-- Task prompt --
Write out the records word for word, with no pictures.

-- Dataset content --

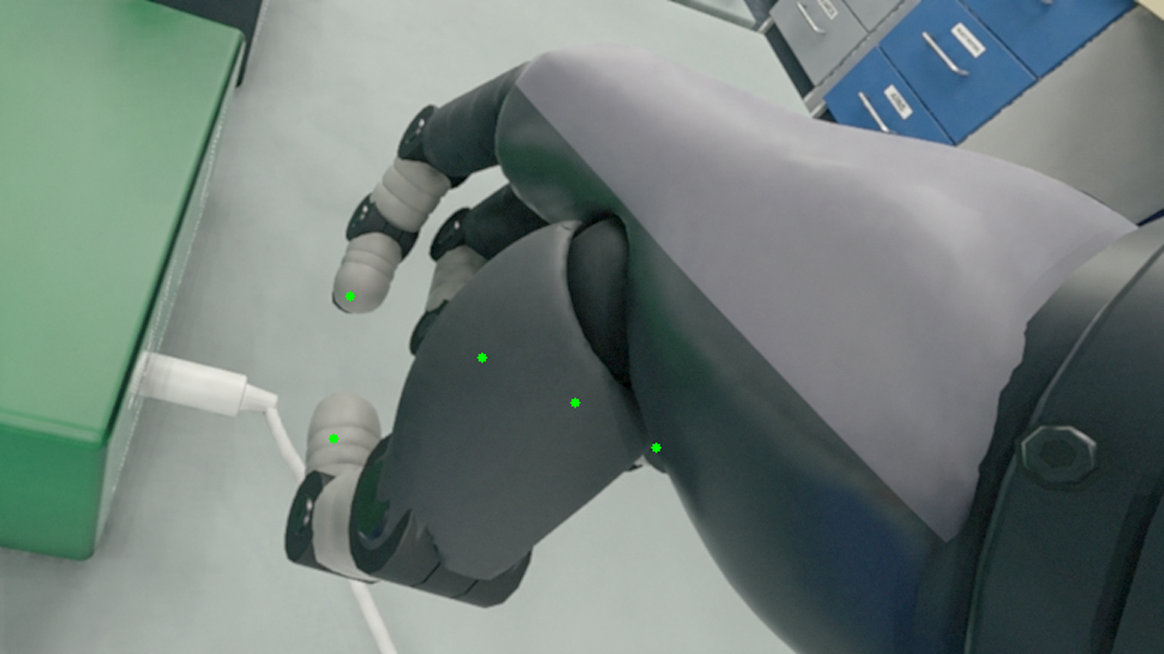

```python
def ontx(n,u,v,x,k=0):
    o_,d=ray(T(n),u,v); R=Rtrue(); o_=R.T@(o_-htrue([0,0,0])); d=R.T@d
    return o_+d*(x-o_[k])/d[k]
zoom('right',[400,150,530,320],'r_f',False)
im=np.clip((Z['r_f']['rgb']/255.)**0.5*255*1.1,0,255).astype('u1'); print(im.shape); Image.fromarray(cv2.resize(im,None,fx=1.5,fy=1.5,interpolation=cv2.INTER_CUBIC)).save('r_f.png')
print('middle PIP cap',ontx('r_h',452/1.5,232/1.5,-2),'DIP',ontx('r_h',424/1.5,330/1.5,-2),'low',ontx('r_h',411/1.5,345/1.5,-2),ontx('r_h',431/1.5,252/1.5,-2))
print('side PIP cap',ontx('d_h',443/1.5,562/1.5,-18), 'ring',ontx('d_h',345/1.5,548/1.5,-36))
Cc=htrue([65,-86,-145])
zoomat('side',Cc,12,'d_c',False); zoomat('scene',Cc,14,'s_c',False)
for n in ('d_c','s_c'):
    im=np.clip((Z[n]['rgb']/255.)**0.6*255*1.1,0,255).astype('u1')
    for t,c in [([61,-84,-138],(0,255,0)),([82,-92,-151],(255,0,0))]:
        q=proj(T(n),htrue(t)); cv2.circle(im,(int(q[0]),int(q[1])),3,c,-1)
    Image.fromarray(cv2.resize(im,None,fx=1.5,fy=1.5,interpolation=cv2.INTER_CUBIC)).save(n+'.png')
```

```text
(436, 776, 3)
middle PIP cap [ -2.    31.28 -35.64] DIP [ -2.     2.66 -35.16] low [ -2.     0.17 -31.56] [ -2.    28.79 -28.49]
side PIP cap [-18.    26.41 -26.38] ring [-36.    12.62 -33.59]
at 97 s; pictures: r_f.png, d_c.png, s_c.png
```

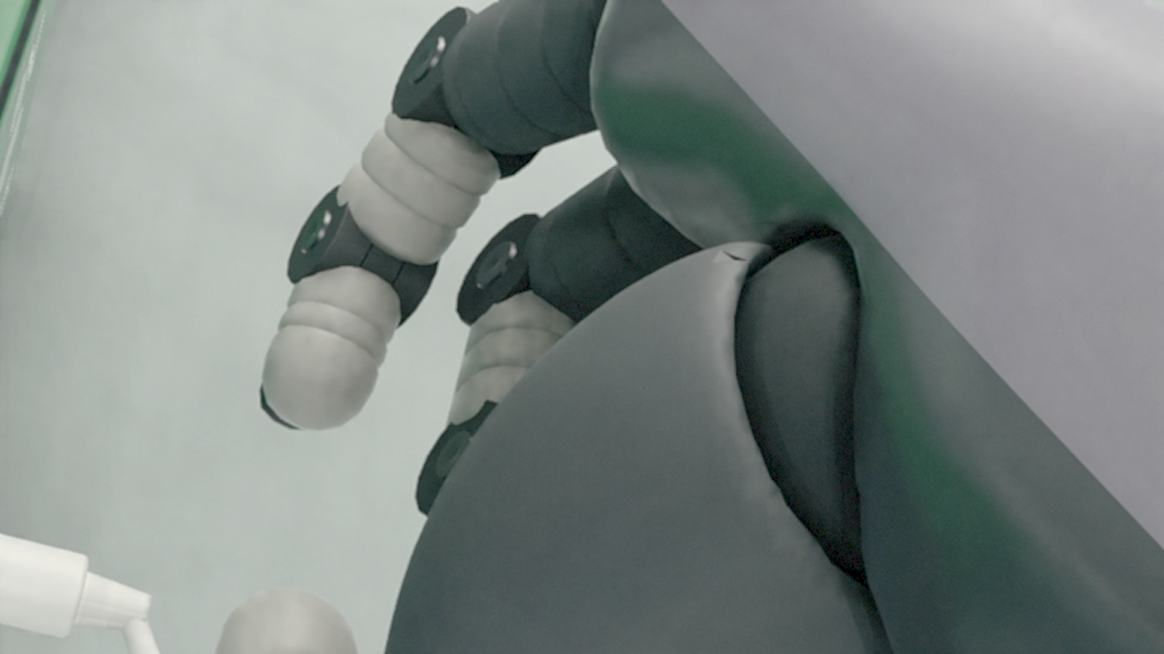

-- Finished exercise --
```python
def ontx(n,u,v,x,k=0):
    o_,d=ray(T(n),u,v); R=Rtrue(); o_=R.T@(o_-htrue([0,0,0])); d=R.T@d
    return o_+d*(x-o_[k])/d[k]
zoom('right',[400,150,530,320],'r_f',False)
im=np.clip((Z['r_f']['rgb']/255.)**0.5*255*1.1,0,255).astype('u1'); print(im.shape); Image.fromarray(cv2.resize(im,None,fx=1.5,fy=1.5,interpolation=cv2.INTER_CUBIC)).save('r_f.png')
print('middle PIP cap',ontx('r_h',452/1.5,232/1.5,-2),'DIP',ontx('r_h',424/1.5,330/1.5,-2),'low',ontx('r_h',411/1.5,345/1.5,-2),ontx('r_h',431/1.5,252/1.5,-2))
print('side PIP cap',ontx('d_h',443/1.5,562/1.5,-18), 'ring',ontx('d_h',345/1.5,548/1.5,-36))
Cc=htrue([65,-86,-145])
zoomat('side',Cc,12,'d_c',False); zoomat('scene',Cc,14,'s_c',False)
for n in ('d_c','s_c'):
    im=np.clip((Z[n]['rgb']/255.)**0.6*255*1.1,0,255).astype('u1')
    for t,c in [([61,-84,-138],(0,255,0)),([82,-92,-151],(255,0,0))]:
        q=proj(T(n),htrue(t)); cv2.circle(im,(int(q[0]),int(q[1])),3,c,-1)
    Image.fromarray(cv2.resize(im,None,fx=1.5,fy=1.5,interpolation=cv2.INTER_CUBIC)).save(n+'.png')
```

```text
(436, 776, 3)
middle PIP cap [ -2.    31.28 -35.64] DIP [ -2.     2.66 -35.16] low [ -2.     0.17 -31.56] [ -2.    28.79 -28.49]
side PIP cap [-18.    26.41 -26.38] ring [-36.    12.62 -33.59]
at 97 s; pictures: r_f.png, d_c.png, s_c.png
```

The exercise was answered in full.